Kuşkusuz, “cumhuriyet” adı altındaki rejimlerin tümü, aynı zamanda demokrasiyi de içermiyor. Kimi totaliter rejimler de “cumhuriyet” sözcüğünün arkasına sığınabiliyor.

Dolayısıyla, Türkiye Cumhuriyeti’nin temel taşları arasında “demokrasi”nin varlığını tereddütle karşılayanlar hep olagelmiştir.

Genç cumhuriyetin kuruluş yıllarındaki güçlükleri, yoklukları ve yoksunlukları, millet bilincini oluşturabilme adına verilen mücadeleleri, o günün koşulları içinde değerlendirmek yerine, günümüzün demokrasi ölçütlerine vurarak yargılayanlar çıkabilmiştir.

Oysa, Gazi Mustafa Kemal Atatürk’ün daha Cumhuriyet’in ilk yıllarından itibaren, ülkeye demokratik bir yönetim biçimini yerleştirmeyi amaçladığı çok açıktır.

Örneğin, 1923 yılında, “Cumhuriyet düşünce serbestliği taraftarıdır. Samimi ve meşru olmak şartıyla her fikre hürmet ederiz. Her kanaat bizce muhteremdir. Yalnız muarızlarımızın insaflı olması lazımdır.” ifadesini kullanan Ulu Önder, 1924 yılında da “Türk Milletinin karakterine ve adetlerine en uygun idare, cumhuriyet idaresidir.” demiştir.
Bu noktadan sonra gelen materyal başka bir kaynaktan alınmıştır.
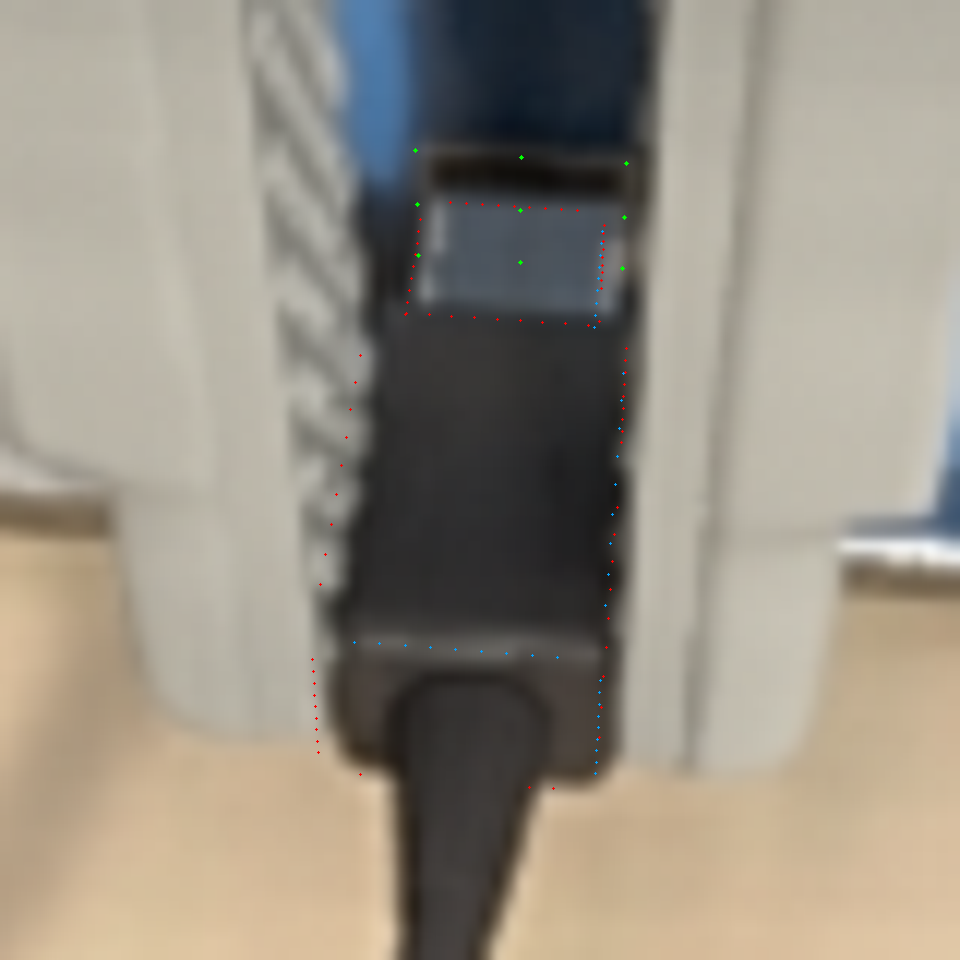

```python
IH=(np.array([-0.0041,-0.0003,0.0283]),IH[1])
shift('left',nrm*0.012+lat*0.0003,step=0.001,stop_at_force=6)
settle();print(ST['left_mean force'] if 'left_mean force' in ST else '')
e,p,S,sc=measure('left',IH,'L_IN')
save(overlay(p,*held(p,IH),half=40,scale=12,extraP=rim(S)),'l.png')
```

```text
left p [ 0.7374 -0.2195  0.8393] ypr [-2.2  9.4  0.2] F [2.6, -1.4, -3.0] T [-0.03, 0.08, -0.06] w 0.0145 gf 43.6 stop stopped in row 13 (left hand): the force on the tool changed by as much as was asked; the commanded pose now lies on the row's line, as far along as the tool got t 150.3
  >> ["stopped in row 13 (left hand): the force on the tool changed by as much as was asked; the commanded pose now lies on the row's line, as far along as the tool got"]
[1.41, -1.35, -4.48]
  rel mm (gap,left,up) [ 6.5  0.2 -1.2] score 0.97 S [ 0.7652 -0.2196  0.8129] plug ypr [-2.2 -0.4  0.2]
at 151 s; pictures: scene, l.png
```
O büyük insanın bir de 1925 yılındaki şu sözlerini değerlendiriniz:

“Bugünkü hükümetimiz, devlet teşkilatımız doğrudan doğruya milletin kendi kendine, kendiliğinden yaptığı bir devlet teşkilatıdır ki, onun adı cumhuriyettir. Artık hükümet ile millet arasında mazideki ayrılık kalmamıştır. Hükümet millettir, millet hükümettir. Hükümet ve hükümet mensupları, kendilerinin milletten ayrı olmadıklarını ve milletin efendi olduğunu anlamışlardır.”

1933 yılındaki “Cumhuriyet rejimi demek, demokrasi sistemiyle devlet şekli demektir” sözleri ise, Atatürk’ün gerçek niyetinin ve hedefinin demokratik bir yönetim olduğunu, kuşkuya yer bırakmayacak şekilde ortaya koyuyor.
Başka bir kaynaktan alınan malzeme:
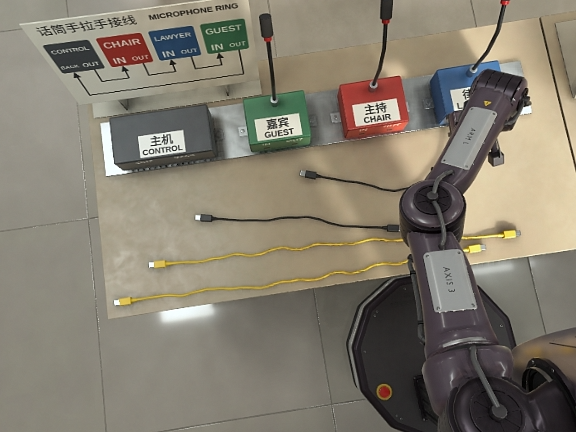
Çok partili rejime geçme arzularını ve denemelerini de tarih yazıyor, hangi güçlükler nedeniyle gerçekleşmediğini de…

Bu bakımdan, Atatürk’ün “tam bağımsızlık” kadar “demokrasi” konusunda da son derece samimi olduğunu görmezden gelmek, yalnızca O’nun aziz hatırasına değil, tarihe karşı da haksızlıktır.

Cumhuriyetimizin 94. yıldönümünde, Büyük Önder’i ve dava arkadaşlarını, Cumhuriyet’e giden yolun taşlarını kanlarıyla, canlarıyla döşeyen tüm şehitlerimizi saygıyla, şükranla ve rahmetle anıyorum.